Signal Transduction Pathways as Therapeutic Targets in Cancer Cells Since the discovery that the v-src oncogene has protein tyrosine kinase activity, the central role of tyrosine phosphorylation in cellular responses to growth factors has become apparent. Many tyrosine kinases act at the apex of signaling pathways and are transmembrane proteins (receptor tyrosine kinases, RTK) or are associated with structures at the plasma membrane (Src-, Janus-, and Fak-family kinases). RTKs are transmembrane glycoproteins that undergo dimerization upon ligand binding, with activation of their cytoplasmic tyrosine kinase domains by proximity-induced trans-phosphorylation of the activation loop.
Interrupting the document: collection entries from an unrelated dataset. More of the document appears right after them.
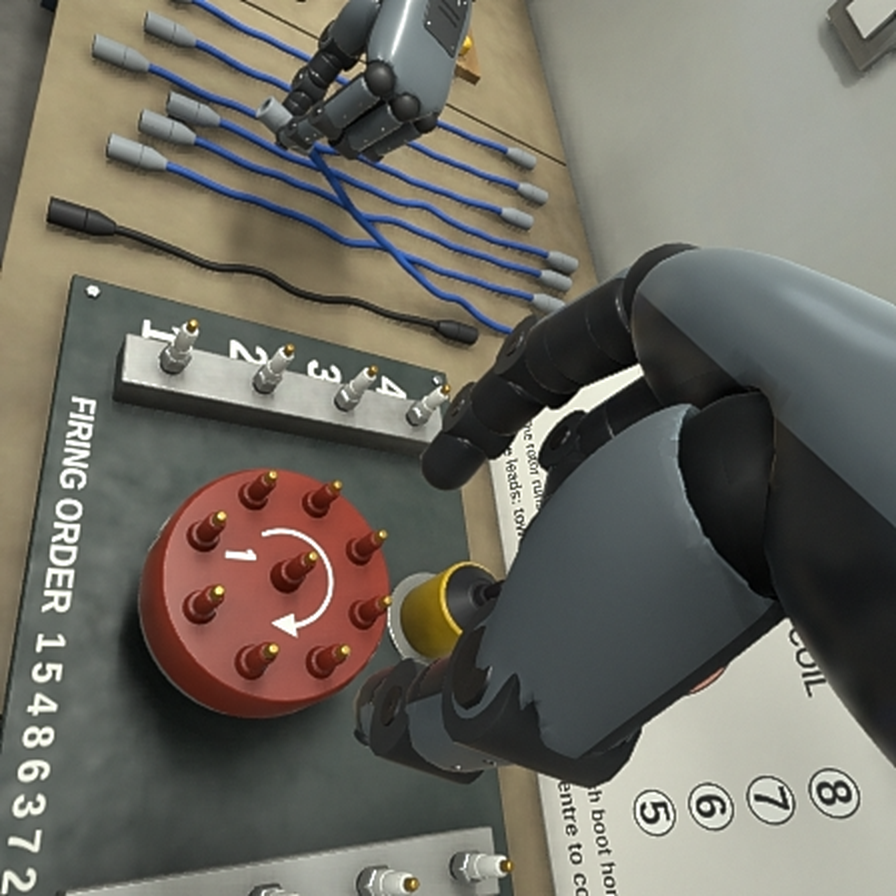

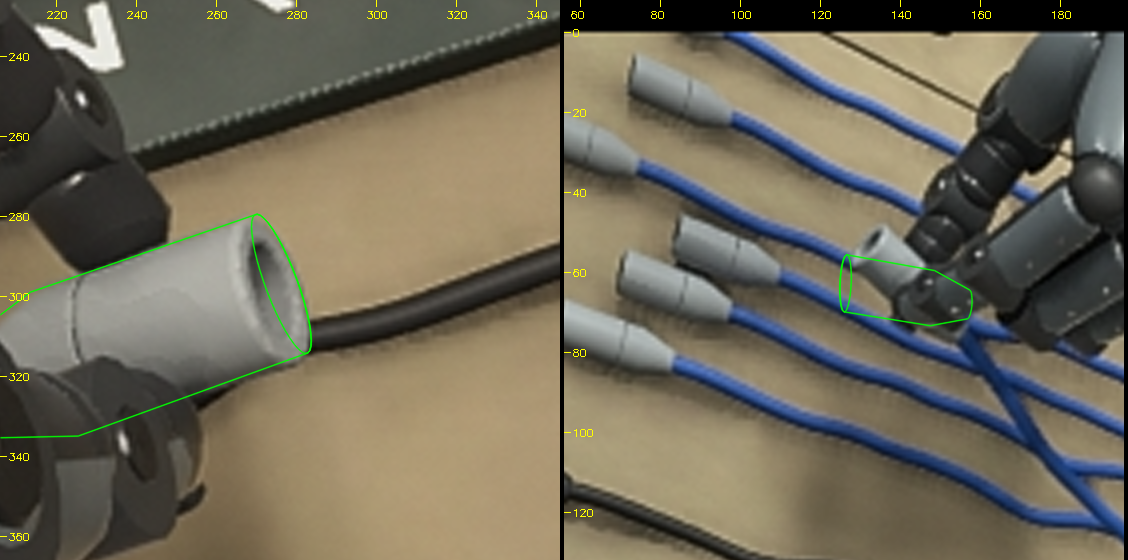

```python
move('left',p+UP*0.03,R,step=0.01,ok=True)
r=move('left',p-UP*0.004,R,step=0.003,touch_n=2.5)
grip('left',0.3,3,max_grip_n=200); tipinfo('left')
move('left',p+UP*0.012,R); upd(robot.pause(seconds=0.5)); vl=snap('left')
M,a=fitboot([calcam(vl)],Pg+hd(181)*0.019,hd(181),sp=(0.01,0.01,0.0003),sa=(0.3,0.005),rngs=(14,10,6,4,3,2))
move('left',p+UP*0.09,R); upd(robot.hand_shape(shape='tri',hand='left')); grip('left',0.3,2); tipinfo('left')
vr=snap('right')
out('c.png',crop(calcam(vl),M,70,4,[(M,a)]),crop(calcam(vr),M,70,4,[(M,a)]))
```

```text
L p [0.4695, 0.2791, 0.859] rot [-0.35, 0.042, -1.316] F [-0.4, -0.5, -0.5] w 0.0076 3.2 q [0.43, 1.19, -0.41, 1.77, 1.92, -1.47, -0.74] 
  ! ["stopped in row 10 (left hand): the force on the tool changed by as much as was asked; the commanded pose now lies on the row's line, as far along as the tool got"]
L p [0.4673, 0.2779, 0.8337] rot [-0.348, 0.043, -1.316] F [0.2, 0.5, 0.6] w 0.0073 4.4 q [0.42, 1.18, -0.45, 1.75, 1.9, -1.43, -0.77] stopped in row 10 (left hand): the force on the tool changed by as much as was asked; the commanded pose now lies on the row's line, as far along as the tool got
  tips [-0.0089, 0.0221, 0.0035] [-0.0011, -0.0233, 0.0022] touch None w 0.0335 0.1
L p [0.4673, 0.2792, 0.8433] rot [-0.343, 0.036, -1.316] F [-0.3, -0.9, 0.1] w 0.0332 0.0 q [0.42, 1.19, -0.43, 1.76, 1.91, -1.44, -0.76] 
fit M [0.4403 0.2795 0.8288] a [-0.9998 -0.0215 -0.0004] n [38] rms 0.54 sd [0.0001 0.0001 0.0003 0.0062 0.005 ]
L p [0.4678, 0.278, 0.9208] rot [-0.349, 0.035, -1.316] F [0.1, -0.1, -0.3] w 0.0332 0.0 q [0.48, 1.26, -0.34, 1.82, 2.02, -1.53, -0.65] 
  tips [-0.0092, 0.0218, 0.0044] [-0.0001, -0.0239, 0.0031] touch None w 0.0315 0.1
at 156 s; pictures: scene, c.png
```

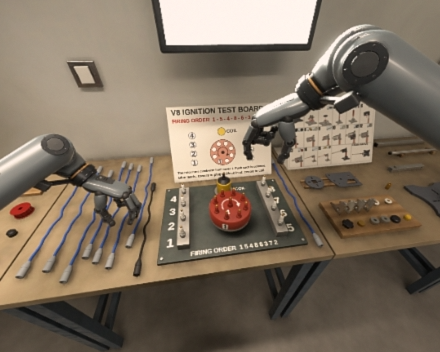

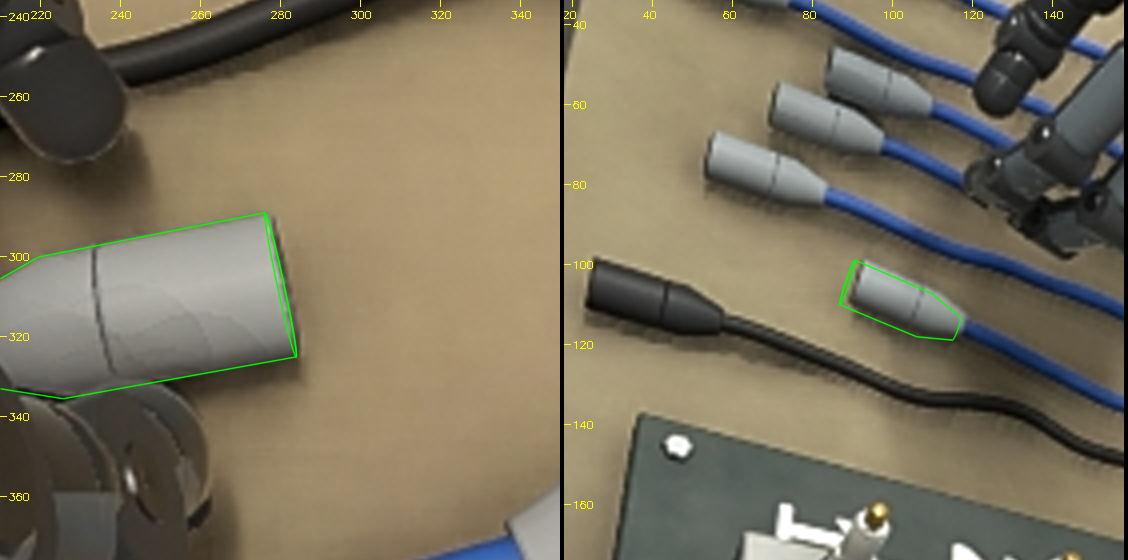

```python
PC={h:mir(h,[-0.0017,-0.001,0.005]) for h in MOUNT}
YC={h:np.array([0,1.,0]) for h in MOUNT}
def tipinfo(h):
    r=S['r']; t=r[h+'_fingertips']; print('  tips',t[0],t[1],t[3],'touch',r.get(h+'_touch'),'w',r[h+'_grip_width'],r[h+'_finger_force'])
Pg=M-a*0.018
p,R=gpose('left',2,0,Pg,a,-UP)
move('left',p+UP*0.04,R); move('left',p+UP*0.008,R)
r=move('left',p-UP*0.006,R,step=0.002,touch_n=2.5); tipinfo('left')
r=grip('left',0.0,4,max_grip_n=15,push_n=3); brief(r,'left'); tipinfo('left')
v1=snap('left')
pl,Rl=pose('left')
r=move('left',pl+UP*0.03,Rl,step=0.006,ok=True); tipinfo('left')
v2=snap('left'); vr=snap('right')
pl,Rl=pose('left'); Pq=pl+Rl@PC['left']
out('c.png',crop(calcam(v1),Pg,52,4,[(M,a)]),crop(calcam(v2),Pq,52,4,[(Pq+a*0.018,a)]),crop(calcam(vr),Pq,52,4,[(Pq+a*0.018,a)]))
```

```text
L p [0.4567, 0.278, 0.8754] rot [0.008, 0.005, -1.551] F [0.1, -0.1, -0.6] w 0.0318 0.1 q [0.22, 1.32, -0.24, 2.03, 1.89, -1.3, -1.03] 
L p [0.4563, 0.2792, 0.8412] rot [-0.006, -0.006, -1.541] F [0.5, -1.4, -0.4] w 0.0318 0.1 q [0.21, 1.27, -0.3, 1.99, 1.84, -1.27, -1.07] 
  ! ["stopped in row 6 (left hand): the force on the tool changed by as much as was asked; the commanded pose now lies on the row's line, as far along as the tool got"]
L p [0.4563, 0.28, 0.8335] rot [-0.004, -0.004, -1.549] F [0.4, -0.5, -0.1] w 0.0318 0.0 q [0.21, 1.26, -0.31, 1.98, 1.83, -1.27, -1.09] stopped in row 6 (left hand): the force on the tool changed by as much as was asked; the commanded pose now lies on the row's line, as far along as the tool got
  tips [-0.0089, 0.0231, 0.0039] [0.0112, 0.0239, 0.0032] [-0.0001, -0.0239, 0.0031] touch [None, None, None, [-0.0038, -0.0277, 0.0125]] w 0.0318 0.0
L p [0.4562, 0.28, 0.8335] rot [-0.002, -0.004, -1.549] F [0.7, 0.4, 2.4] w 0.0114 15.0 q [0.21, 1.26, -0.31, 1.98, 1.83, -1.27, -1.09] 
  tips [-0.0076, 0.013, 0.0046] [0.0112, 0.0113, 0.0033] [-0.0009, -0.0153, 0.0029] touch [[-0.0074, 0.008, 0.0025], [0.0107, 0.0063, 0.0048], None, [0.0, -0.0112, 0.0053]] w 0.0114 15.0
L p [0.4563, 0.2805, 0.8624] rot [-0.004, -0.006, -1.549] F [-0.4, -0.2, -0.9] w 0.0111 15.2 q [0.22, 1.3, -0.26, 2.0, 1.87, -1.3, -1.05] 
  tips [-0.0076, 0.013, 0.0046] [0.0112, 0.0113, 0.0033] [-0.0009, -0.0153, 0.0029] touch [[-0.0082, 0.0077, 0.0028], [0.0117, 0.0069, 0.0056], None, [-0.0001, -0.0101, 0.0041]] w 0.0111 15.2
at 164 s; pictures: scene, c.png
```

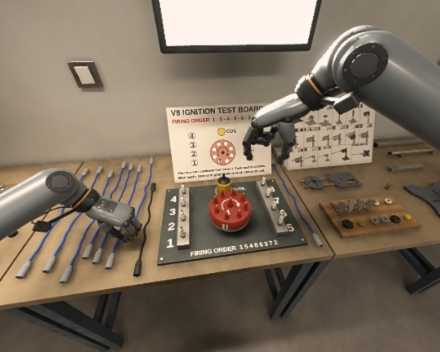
Tyrosine residues of the receptor or adaptor proteins (such as IRS-1 or Shc) are phosphorylated and act as docking sites for proteins containing SH2 (Src- homology 2) or PTB (phosphotyrosine binding) domains, thus initiating multiple signal transduction pathways (Fig. 80-2). Normally, tyrosine kinase activity is short-lived and reversed by protein tyrosine phosphatases (PTP). However, in many human cancers, tyrosine kinases or components of their downstream pathways are activated by mutation, gene amplification, or chromosomal translocations. Because these pathways regulate proliferation, survival, migration, and angiogenesis, they have been identified as important targets for cancer therapeutics. Figure 80-2
Therapeutic targeting of signal transduction pathways in cancer cells. Three major signal transduction pathways are activated by receptor tyrosine kinases (RTK). 1. The protooncogene Ras is activated by the Grb2/mSOS guanine nucleotide exchange factor, which induces an association with Raf and activation of downstream kinases (MEK and ERK1/2). 2. Activated PI3K phosphorylates the membrane lipid PIP2 to generate PIP3, which acts as a membrane-docking site for a number of cellular proteins including the serine/threonine kinases PDK1 and Akt. PDK1 has numerous cellular targets including Akt and mTOR. Akt phosphorylates target proteins that promote resistance to apoptosis and enhance cell cycle progression, while mTOR and its target p70S6K upregulate protein synthesis to potentiate cell growth. 3. Activation of PLC-γ leads the formation of
diacylglycerol (DAG) and increased intracellular calcium, with activation of multiple isoforms of PKC and other enzymes regulated by the calcium/calmodulin system. Other important signaling pathways involve non-RTKs that are activated by cytokine or integrin receptors. Janus kinases (JAK) phosphorylate STAT (signal transducer and activator of transcription) transcription factors, which translocate to the nucleus and activate target genes. Integrin receptors mediate cellular interactions with the extracellular matrix (ECM), inducing activation of FAK (focal adhesion kinase) and c-Src, which activate multiple downstream pathways, including modulation of the cell cytoskeleton. Many activated kinases and transcription factors migrate into the nucleus where they regulate gene transcription, thus completing the path from extracellular signals, such as growth factors, to a change in cell phenotype, such as induction of differentiation or cell proliferation. The nuclear targets of these processes include transcription factors (e.g., Myc, AP-1, and serum response factor) and the cell cycle machinery (CDKs and cyclins). Inhibitors of many of these pathways have been developed for the treatment of human cancers. Examples of inhibitors that are currently being evaluated in clinical trials are shown in purple.